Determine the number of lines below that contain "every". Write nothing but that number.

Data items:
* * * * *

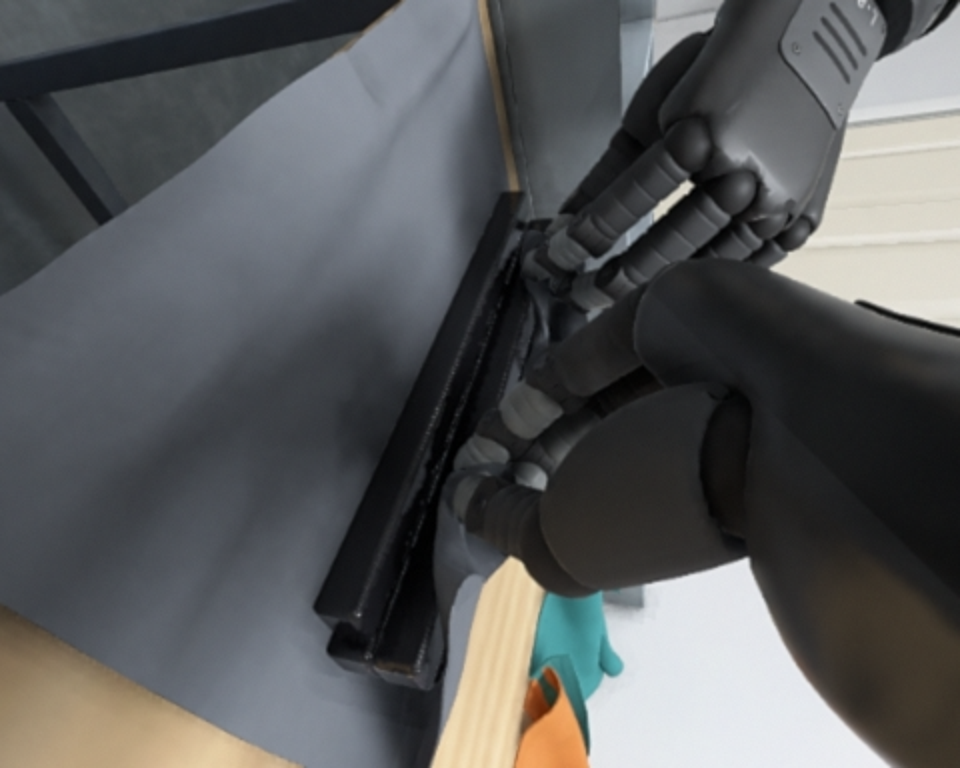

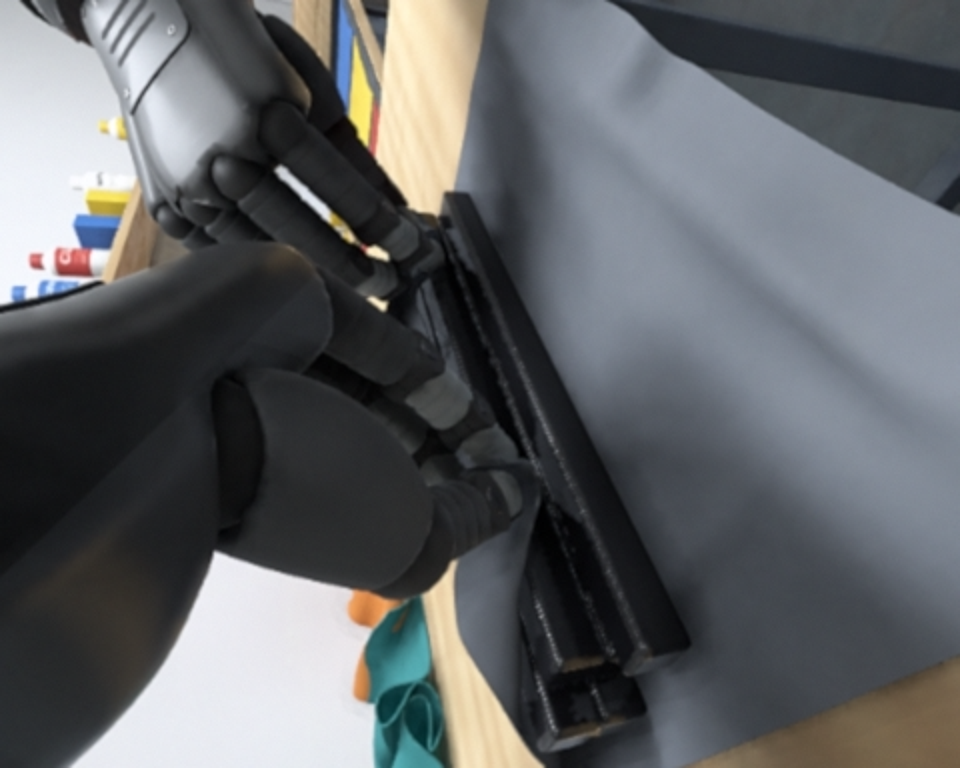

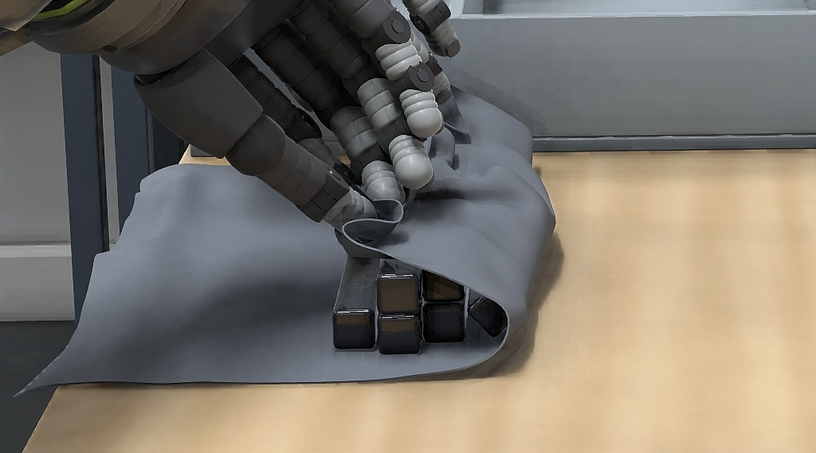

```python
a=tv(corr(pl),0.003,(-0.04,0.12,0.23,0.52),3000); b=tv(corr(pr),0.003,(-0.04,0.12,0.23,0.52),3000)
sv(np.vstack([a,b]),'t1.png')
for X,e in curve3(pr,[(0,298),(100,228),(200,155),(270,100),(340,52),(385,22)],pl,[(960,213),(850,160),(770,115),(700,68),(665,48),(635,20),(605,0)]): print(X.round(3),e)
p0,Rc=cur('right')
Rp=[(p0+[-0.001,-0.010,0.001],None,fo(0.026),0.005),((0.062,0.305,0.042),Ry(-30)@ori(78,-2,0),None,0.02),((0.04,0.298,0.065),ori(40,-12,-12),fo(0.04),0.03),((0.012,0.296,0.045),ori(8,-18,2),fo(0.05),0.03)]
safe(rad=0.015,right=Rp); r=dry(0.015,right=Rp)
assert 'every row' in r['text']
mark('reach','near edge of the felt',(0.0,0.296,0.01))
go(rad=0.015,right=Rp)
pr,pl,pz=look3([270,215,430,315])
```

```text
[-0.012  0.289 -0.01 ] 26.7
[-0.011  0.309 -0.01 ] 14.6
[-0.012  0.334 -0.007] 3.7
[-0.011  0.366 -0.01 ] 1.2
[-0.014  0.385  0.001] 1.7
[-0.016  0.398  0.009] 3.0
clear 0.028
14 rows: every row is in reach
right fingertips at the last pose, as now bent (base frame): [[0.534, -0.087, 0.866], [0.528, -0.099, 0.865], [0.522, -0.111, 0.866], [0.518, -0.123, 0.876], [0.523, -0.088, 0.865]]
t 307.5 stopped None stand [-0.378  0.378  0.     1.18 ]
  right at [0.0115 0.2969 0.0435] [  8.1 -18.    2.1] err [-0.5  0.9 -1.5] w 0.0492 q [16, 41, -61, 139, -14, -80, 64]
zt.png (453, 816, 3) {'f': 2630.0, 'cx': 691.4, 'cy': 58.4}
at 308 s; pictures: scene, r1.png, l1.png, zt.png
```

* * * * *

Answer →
2